I may write to my best friend who had seen my mother psychotic, who knew about my black eye, who knew the little I could say then about what was happening, which was not much, as it was all I had ever known so I thought nothing of it. My best friend made me feel loved and safe then. She treated me kindly and with courtesy. She cared that I was so tired and my knees hurt so much. She was the only person who did. She showed me there was something else out there to life, which might not have occurred to me otherwise as I was too sick. Her presence changed the course of my life.
I may write to her just to say hello or say that I am having a moment.
I might work on my blog, sitting here, writing things that are too private.
I take 10 mg of propranolol to take if the nervous tension still won’t relent. Hit and miss on that one. After the hell of opiate withdrawal, I do not want benzos.
Why do I stay in Los Angeles?
I stay in Los Angeles because Dr. Plance is here.
Once, going to see him, I missed the freeway exit and ended up driving by a place from my childhood of repeated maternal violence. BTW, where is the discussion on maternal violence? I am hardly the only one with a borderline mother. Maybe no one knows but us, how violent they tend to be with their children in private.

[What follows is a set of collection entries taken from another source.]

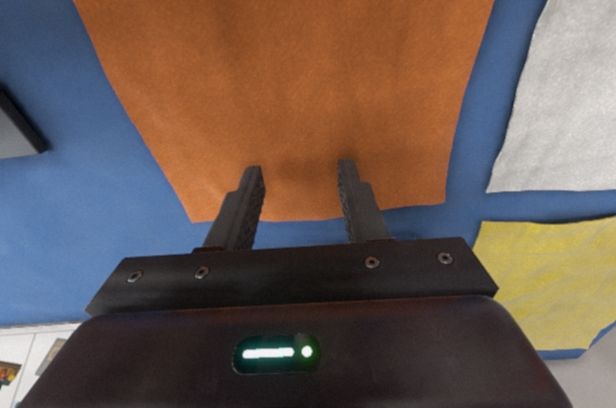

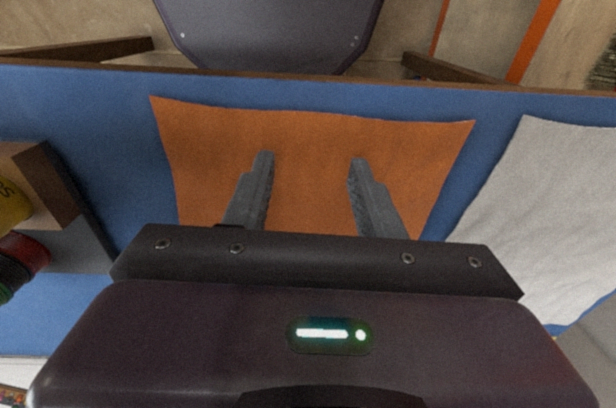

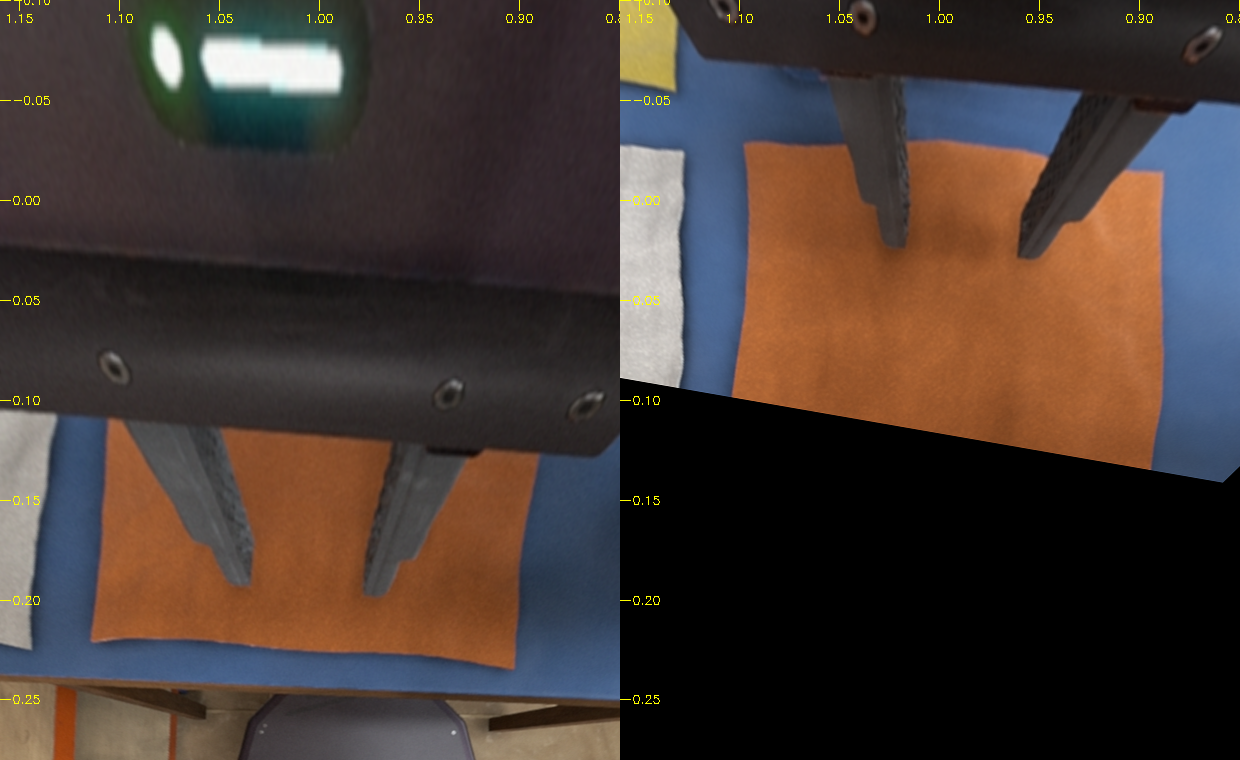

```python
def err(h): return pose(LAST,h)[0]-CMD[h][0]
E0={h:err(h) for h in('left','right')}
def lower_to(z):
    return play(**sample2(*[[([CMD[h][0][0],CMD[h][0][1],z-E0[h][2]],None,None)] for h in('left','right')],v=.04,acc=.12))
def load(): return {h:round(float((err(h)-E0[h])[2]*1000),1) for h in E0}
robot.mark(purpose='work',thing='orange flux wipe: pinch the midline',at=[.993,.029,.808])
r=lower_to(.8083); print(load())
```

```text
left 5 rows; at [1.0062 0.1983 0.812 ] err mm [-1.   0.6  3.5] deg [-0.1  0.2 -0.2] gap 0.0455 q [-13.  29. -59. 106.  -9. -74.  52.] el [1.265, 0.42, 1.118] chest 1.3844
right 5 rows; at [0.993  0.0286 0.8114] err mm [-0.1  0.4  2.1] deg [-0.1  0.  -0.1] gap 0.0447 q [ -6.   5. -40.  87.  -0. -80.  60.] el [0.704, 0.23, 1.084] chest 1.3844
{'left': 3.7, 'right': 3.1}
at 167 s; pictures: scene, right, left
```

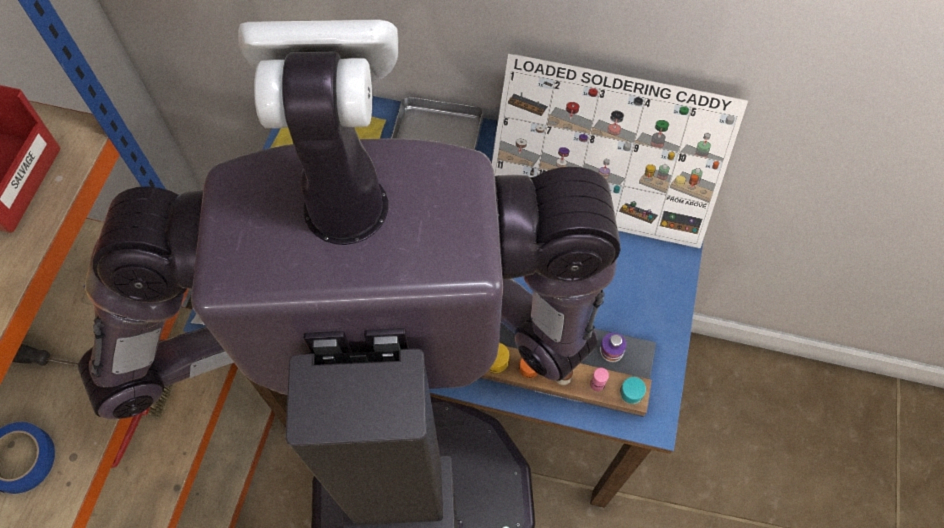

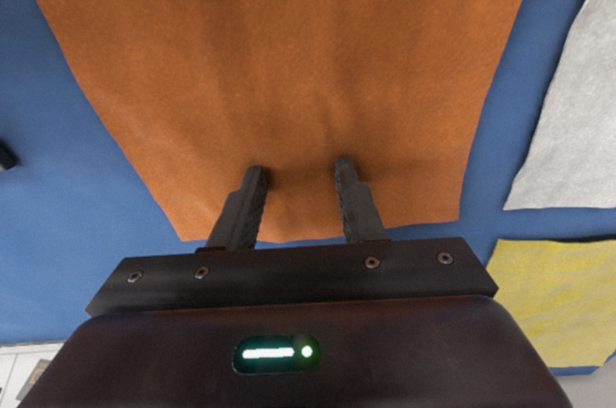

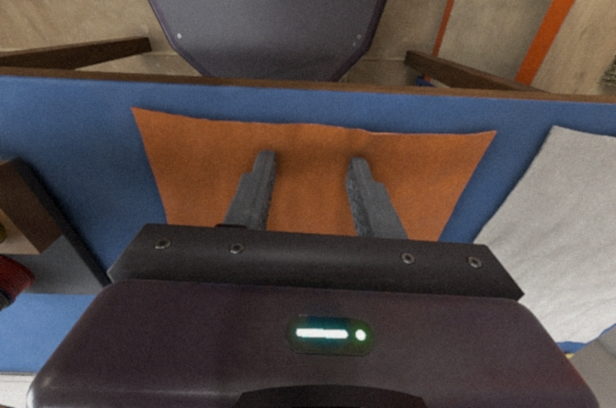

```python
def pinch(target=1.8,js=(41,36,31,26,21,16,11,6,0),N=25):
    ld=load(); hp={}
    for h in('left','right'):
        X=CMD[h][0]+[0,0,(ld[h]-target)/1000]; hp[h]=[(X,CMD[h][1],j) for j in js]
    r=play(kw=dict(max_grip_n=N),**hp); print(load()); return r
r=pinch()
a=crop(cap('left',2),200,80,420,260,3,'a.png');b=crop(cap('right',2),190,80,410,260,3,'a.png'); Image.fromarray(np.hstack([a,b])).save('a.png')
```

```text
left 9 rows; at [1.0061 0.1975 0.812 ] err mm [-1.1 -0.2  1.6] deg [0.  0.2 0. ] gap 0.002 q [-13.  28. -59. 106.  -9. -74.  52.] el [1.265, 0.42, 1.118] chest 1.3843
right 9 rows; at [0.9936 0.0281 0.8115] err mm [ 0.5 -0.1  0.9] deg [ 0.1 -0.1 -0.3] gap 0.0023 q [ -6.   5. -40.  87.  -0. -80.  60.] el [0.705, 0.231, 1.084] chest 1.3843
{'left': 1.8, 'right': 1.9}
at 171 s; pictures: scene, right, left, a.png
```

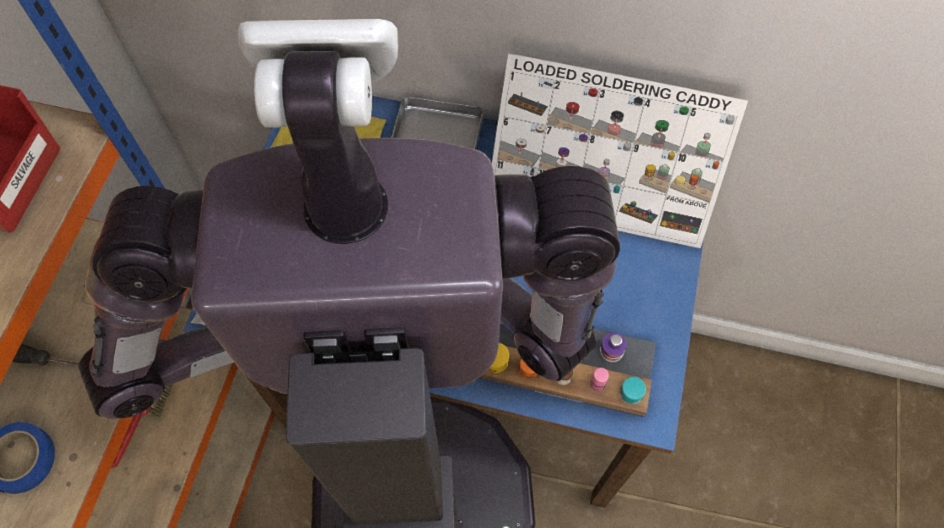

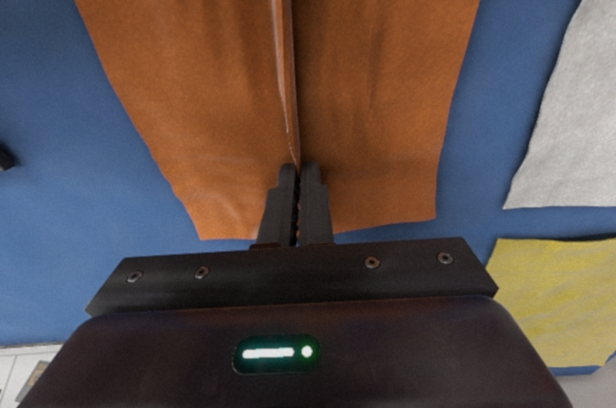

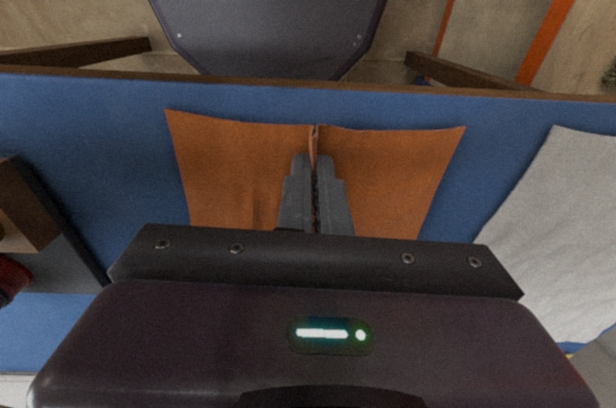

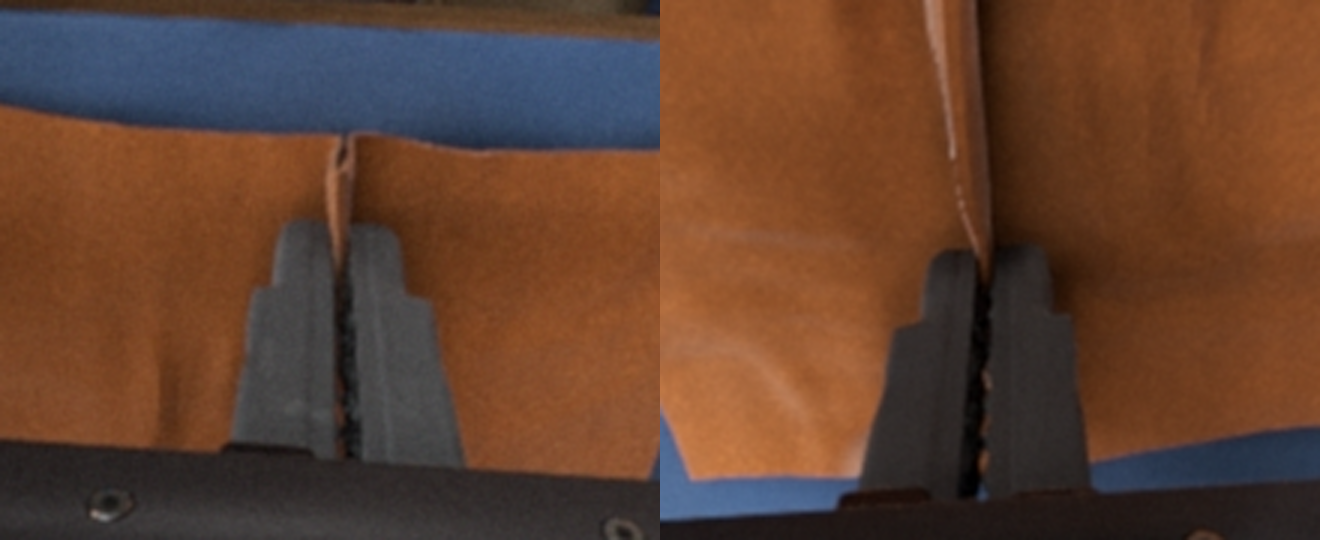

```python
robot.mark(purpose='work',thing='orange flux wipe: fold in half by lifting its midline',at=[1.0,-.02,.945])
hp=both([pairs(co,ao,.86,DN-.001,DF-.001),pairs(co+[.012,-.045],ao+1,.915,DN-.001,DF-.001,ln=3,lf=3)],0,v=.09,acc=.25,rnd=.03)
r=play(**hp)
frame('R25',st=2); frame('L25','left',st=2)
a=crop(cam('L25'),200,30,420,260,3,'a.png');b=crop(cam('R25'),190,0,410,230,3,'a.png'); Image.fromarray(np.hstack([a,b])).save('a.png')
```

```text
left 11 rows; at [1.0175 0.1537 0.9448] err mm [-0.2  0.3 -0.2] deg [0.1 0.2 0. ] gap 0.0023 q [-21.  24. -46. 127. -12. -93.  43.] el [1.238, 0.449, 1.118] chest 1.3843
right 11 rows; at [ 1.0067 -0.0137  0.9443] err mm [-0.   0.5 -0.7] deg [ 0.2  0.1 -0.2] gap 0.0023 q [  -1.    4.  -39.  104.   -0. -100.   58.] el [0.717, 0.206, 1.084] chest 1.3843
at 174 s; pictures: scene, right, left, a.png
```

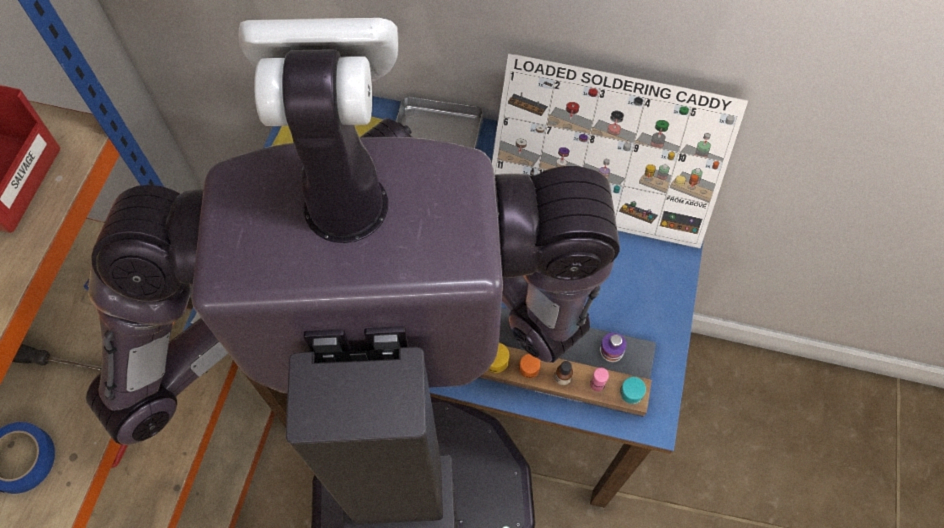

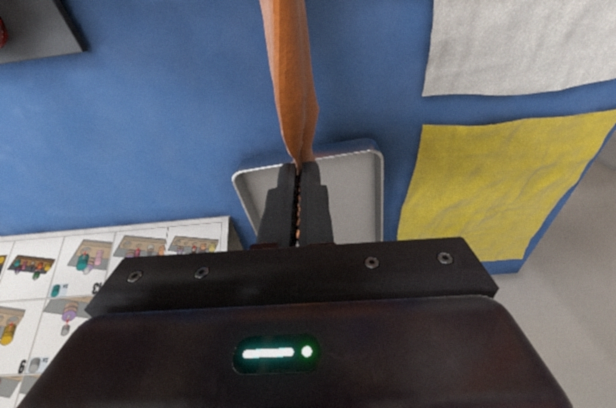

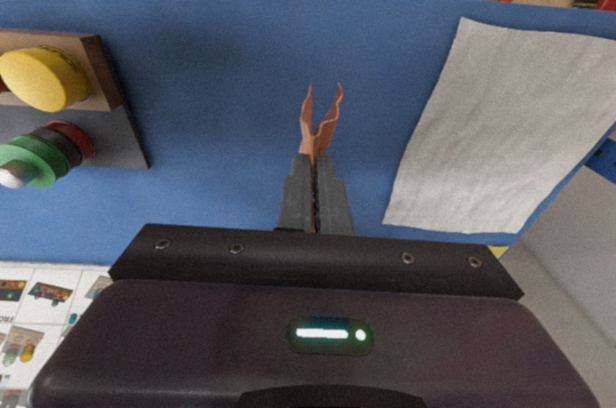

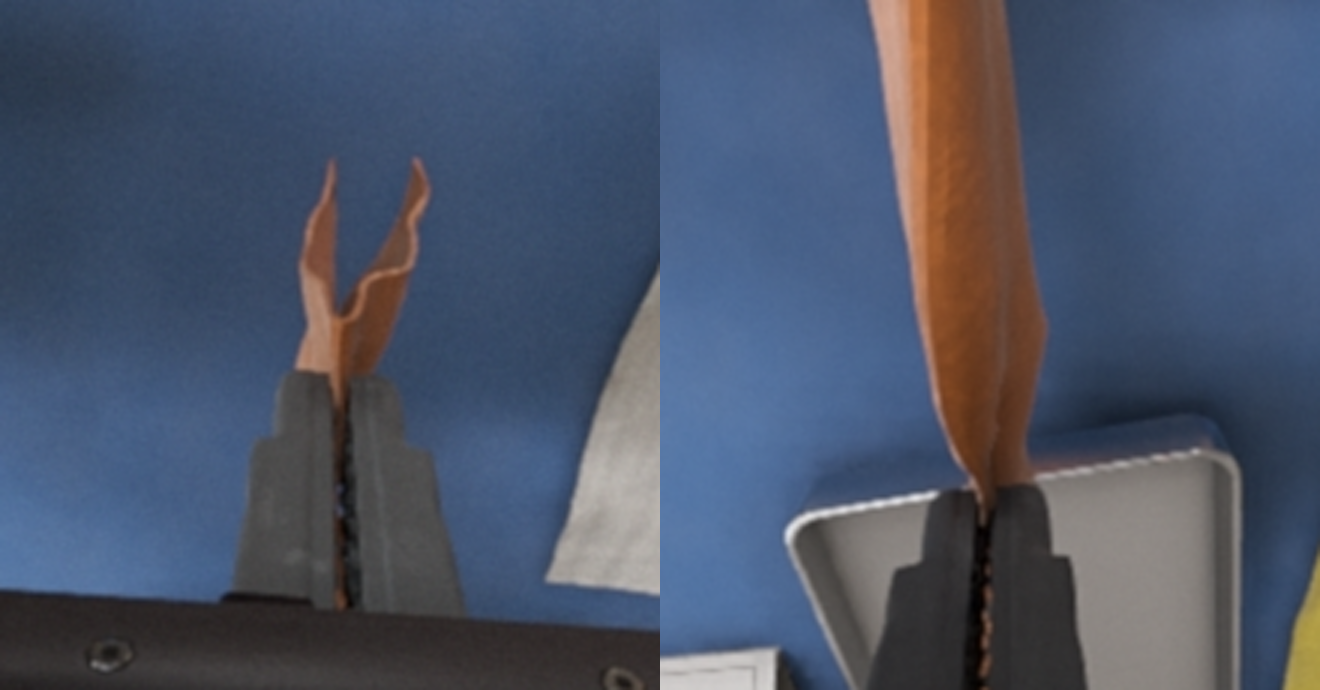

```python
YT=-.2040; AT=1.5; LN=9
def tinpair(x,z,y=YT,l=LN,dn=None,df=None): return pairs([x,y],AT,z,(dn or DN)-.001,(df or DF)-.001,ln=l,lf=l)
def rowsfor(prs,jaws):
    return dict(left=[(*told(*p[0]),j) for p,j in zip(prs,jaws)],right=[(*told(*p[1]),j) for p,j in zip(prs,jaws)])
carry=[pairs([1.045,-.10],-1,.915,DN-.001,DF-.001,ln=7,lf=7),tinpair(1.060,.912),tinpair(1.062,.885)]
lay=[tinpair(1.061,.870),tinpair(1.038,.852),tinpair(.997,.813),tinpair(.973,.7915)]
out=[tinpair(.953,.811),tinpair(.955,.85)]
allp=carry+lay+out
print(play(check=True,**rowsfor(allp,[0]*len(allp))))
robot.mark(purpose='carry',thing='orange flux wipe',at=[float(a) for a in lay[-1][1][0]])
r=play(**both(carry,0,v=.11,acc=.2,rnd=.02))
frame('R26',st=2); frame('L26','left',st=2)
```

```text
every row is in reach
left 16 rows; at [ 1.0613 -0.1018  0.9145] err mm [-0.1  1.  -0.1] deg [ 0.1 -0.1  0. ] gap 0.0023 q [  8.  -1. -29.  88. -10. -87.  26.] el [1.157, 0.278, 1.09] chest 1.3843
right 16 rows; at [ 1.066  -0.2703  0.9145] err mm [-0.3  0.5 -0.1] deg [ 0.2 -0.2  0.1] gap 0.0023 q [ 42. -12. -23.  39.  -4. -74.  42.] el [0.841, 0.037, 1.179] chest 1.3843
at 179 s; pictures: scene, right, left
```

This happened during my drug years, when opium or a chemical version of it never left my body, ever. My mistaken drive-by was only briefly shocking, thanks to morphine. I miss those days sometimes. Those drugs made everything seem okay, even the EDS pain they could not kill. The brief shock passed quickly, which never never happens now. I marveled at how close I was to Dr. Plance as a child, but then it took decades to find him! Simply amazing! How we ended up meeting is maybe the best story I have to tell. I should get to work on it.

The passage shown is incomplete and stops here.